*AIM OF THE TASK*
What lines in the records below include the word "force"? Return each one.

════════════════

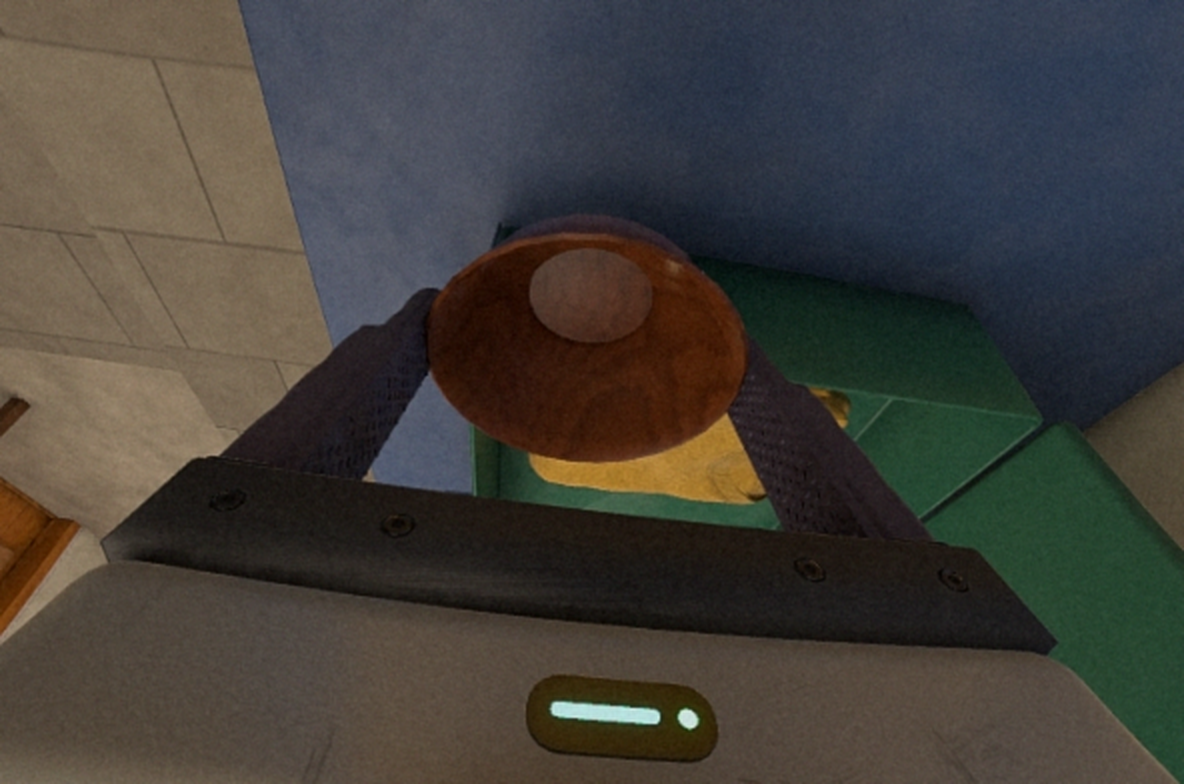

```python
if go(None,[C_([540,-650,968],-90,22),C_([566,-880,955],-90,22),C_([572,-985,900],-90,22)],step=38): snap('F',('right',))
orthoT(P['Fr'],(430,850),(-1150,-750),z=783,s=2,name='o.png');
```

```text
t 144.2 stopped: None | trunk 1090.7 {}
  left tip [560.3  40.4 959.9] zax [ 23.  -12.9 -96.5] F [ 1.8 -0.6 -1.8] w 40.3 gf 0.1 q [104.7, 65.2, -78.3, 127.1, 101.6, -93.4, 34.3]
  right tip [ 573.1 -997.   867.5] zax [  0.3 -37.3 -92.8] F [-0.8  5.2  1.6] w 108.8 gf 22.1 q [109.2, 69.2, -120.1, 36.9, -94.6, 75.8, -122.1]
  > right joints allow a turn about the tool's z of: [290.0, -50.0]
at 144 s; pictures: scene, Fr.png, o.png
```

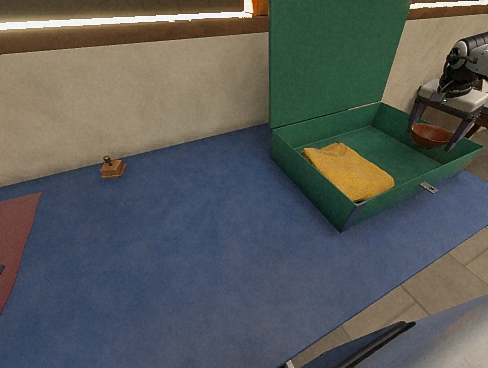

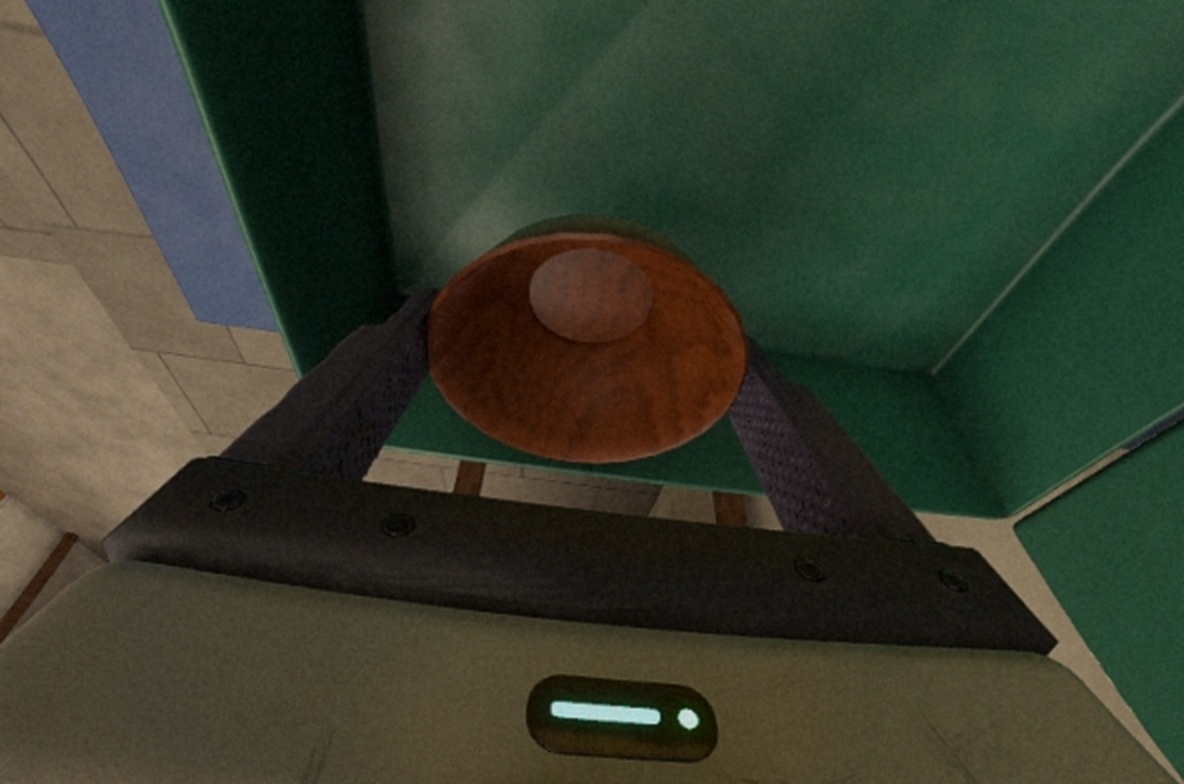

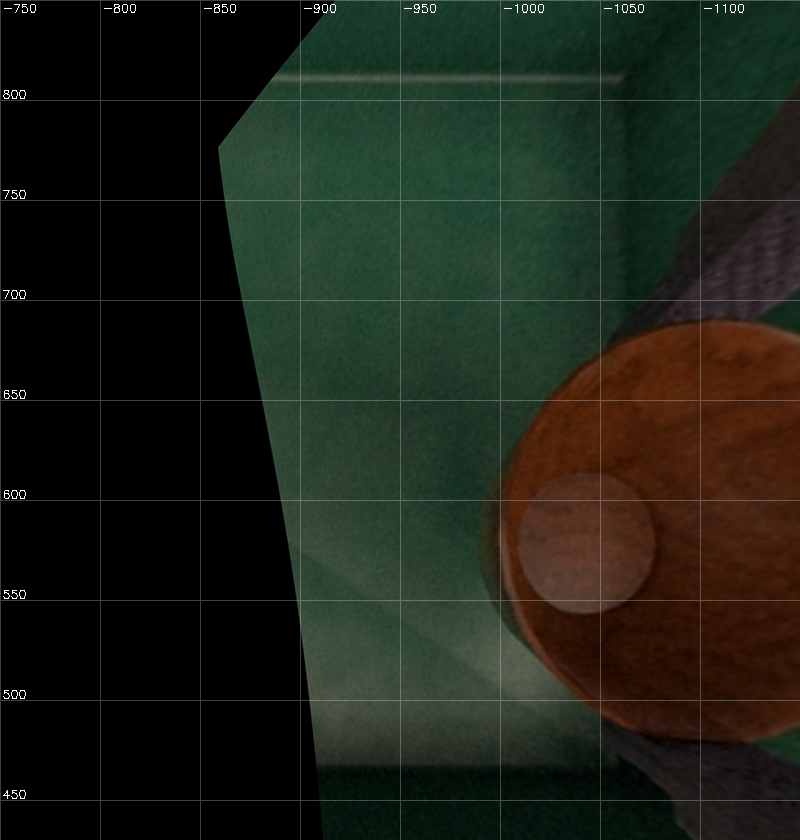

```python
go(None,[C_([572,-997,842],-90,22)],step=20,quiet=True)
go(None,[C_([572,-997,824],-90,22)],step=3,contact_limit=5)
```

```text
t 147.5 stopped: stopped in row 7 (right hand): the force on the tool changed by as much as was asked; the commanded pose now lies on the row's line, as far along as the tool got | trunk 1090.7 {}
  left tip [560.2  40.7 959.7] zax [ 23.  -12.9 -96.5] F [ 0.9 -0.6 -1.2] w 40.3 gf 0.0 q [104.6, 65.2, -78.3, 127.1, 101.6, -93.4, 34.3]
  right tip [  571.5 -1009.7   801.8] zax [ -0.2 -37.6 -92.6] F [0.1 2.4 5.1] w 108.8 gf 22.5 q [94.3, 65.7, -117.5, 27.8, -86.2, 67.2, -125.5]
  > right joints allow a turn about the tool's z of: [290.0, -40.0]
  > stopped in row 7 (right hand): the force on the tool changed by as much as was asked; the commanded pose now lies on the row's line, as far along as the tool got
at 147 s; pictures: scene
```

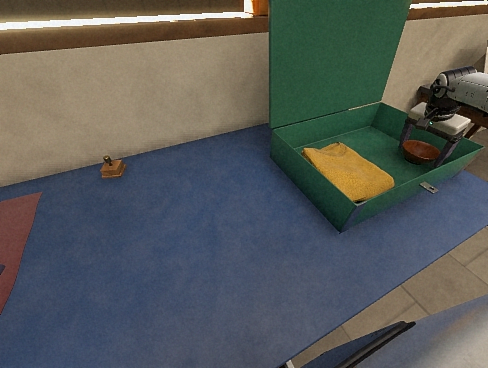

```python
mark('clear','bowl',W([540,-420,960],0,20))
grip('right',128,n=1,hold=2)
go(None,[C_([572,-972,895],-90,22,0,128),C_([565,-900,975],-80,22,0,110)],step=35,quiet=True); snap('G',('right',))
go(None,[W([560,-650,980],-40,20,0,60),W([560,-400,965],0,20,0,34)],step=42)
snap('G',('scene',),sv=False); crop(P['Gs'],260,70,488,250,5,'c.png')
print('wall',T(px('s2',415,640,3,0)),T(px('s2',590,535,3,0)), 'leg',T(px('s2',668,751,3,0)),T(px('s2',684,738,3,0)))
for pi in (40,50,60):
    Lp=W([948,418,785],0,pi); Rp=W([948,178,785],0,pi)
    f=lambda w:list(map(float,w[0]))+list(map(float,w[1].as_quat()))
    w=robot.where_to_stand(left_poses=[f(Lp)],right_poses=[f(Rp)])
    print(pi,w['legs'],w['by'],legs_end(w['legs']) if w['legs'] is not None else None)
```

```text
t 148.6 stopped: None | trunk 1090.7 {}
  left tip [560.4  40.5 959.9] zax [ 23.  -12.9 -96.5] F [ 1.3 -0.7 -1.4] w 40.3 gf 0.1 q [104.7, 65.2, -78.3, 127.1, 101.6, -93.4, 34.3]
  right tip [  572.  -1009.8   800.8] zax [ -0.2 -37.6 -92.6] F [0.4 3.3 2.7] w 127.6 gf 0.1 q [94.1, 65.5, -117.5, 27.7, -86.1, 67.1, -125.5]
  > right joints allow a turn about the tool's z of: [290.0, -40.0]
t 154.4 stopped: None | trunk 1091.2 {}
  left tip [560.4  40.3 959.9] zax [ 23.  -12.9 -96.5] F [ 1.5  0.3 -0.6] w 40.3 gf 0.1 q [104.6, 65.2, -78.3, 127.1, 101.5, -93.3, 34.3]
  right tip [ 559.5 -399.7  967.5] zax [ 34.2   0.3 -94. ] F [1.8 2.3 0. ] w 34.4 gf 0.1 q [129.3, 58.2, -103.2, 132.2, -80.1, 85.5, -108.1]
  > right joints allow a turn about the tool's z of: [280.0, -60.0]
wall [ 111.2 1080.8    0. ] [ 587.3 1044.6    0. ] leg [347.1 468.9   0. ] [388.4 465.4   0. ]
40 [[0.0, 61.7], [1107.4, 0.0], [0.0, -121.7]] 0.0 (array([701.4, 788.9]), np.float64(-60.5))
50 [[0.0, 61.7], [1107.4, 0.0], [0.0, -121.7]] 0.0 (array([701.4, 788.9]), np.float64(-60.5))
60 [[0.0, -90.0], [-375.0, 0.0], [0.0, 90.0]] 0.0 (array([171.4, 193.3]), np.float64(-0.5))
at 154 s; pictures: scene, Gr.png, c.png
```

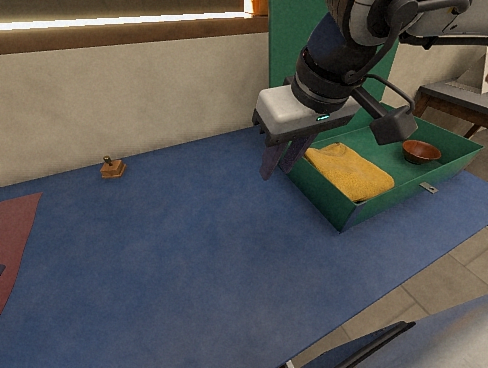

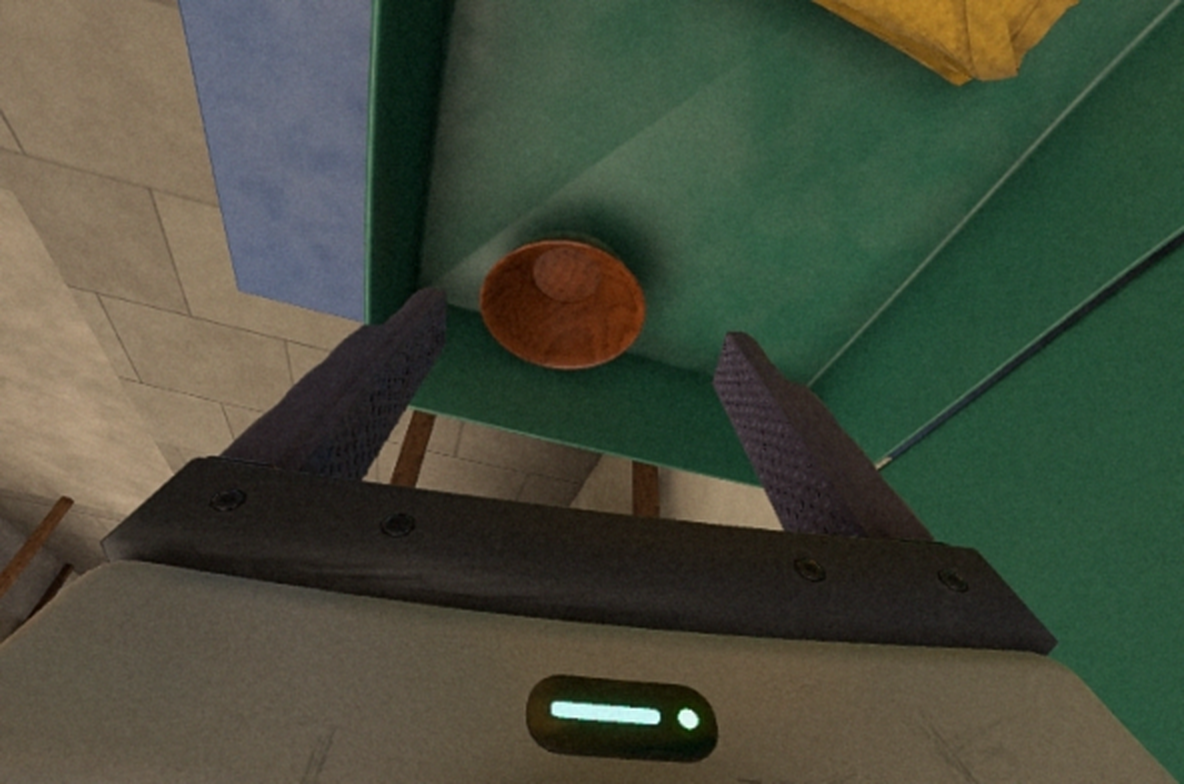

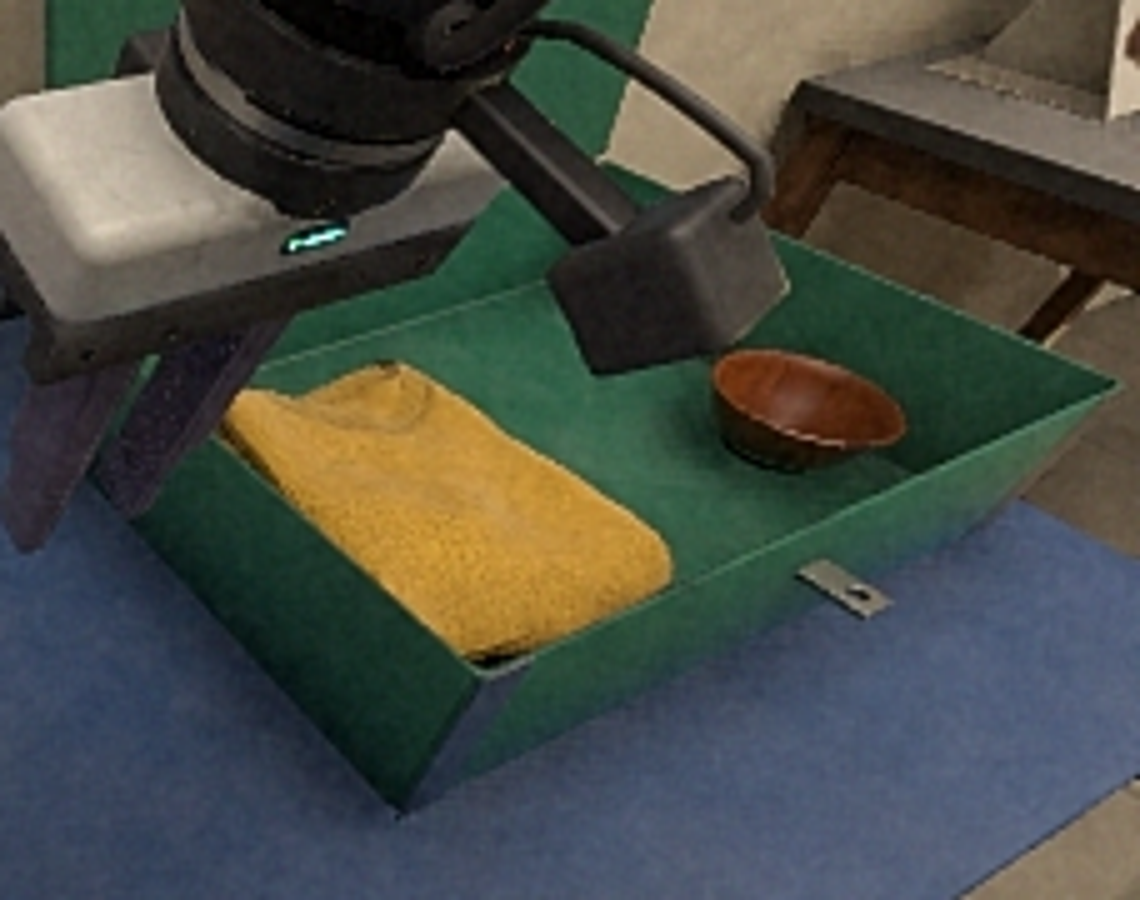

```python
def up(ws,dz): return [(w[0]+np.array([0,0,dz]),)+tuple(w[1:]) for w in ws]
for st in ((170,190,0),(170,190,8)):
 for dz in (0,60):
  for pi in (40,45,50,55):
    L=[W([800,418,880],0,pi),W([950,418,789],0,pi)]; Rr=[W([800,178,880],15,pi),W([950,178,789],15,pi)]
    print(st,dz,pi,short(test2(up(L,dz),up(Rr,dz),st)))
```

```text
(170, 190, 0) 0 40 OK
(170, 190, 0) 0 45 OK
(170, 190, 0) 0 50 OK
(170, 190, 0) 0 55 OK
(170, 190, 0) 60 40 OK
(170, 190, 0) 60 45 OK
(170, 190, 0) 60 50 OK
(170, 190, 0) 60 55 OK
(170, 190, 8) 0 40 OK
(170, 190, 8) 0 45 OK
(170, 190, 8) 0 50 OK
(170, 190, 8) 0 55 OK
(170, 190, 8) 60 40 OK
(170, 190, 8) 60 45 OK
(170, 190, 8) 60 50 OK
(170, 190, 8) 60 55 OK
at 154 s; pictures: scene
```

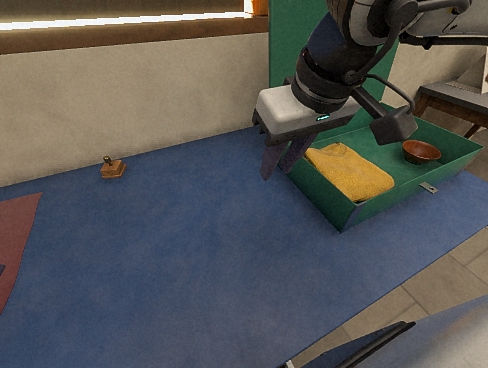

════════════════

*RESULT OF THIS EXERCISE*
t 147.5 stopped: stopped in row 7 (right hand): the force on the tool changed by as much as was asked; the commanded pose now lies on the row's line, as far along as the tool got | trunk 1090.7 {}
  > stopped in row 7 (right hand): the force on the tool changed by as much as was asked; the commanded pose now lies on the row's line, as far along as the tool got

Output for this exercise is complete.